El Gobierno de Corea del Sur anunció la entrada en vigor este jueves de la Ley Básica sobre el Desarrollo de Inteligencia Artificial (IA), una norma que establece el primer marco regulatorio integral para esta tecnología, con el objetivo de garantizar la seguridad de los ciudadanos, prevenir usos indebidos y ordenar su adopción en el país.
La nueva legislación, conocida como Ley Básica de IA, fija una serie de directrices obligatorias para desarrolladores y empresas que diseñen o utilicen sistemas de inteligencia artificial.

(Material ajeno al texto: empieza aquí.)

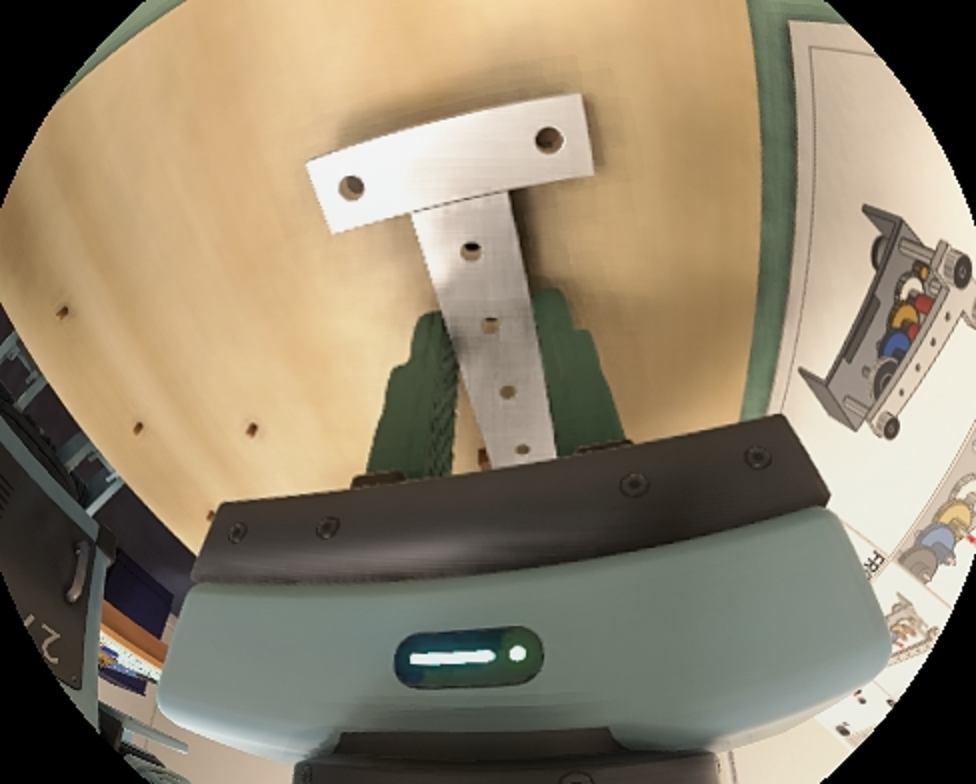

Aunque la norma busca impulsar la industria y la innovación tecnológica, también prioriza la protección de los usuarios, especialmente frente a riesgos como la desinformación y la manipulación de contenidos.

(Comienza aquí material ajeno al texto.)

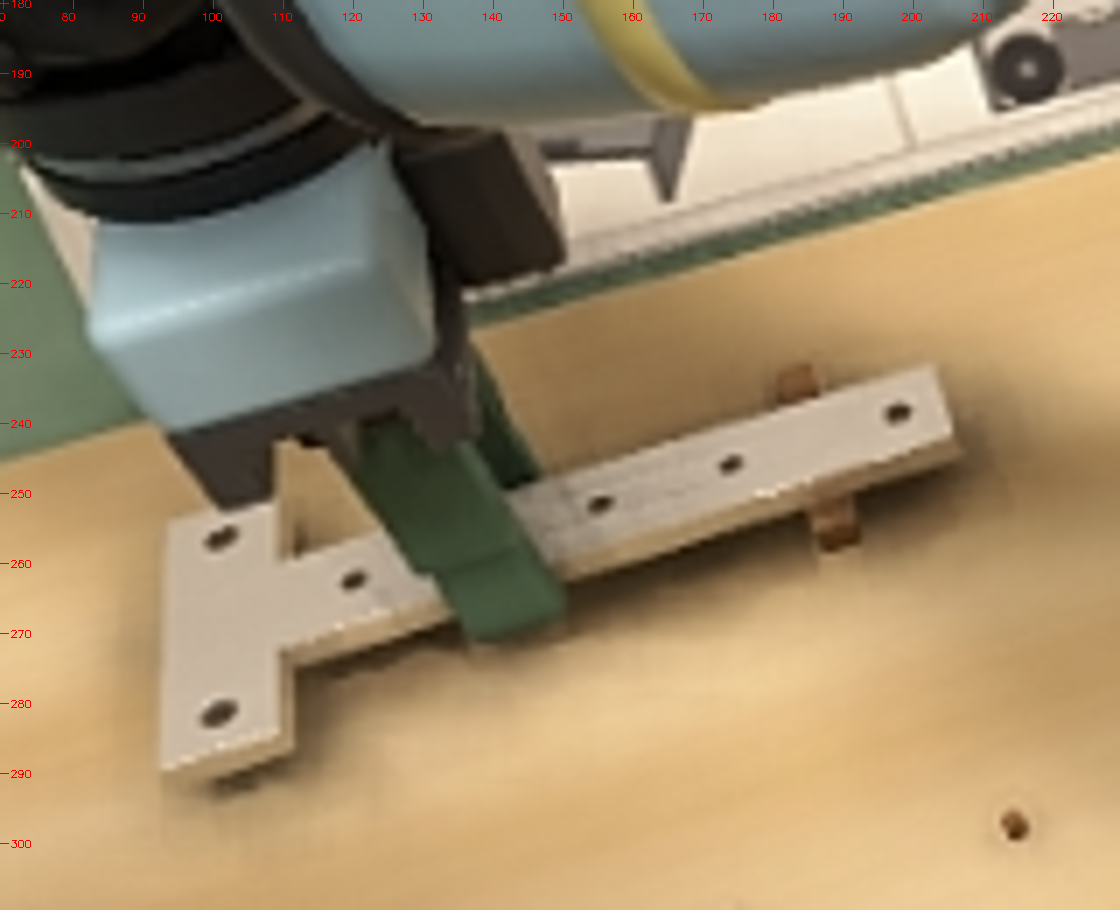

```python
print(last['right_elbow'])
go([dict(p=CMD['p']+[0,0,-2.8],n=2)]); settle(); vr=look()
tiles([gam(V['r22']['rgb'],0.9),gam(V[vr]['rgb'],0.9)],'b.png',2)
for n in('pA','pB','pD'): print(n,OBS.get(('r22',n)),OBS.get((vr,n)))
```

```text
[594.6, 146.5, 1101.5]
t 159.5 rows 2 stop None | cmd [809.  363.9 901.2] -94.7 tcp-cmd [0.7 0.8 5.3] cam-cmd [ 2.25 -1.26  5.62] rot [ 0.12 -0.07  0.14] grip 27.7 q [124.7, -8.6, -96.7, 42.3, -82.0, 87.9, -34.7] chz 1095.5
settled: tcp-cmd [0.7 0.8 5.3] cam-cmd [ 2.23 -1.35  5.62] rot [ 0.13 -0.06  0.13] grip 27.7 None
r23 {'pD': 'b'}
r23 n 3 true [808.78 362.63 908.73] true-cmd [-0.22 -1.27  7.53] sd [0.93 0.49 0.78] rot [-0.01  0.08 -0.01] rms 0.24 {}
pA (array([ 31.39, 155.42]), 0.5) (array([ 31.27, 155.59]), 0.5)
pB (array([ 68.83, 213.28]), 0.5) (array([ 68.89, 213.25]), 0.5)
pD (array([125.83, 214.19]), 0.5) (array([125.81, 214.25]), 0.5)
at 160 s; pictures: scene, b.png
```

De acuerdo con el Ministerio de Ciencia y Tecnologías de la Información y la Comunicación (TIC), y según informó la agencia estatal Yonhap, se trata de la primera vez que una legislación sobre IA se aplica de manera plena, al establecer un marco general para la gobernanza, supervisión y administración de políticas públicas relacionadas con esta tecnología.

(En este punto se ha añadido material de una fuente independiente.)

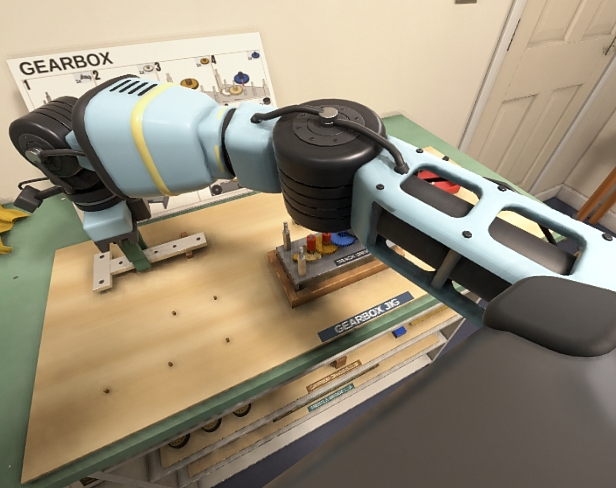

La ley proporciona una base jurídica para que el Estado coreano coordine de forma integral las políticas nacionales de inteligencia artificial, marcando un precedente a nivel internacional en materia de regulación tecnológica.
Clasificación por niveles de riesgo
Uno de los ejes centrales de la Ley Básica de IA es la clasificación de los sistemas de inteligencia artificial según su nivel de riesgo. En este marco, se consideran modelos de "IA de alto riesgo" aquellos que pueden tener un impacto directo en la vida, los derechos o la seguridad de las personas.
Entre estos sistemas se incluyen los utilizados para la selección de candidatos en procesos de empleo, la evaluación de solicitudes de crédito, las revisiones de préstamos o el asesoramiento médico. Las empresas que empleen este tipo de tecnologías estarán obligadas a informar de manera clara a los usuarios sobre su uso.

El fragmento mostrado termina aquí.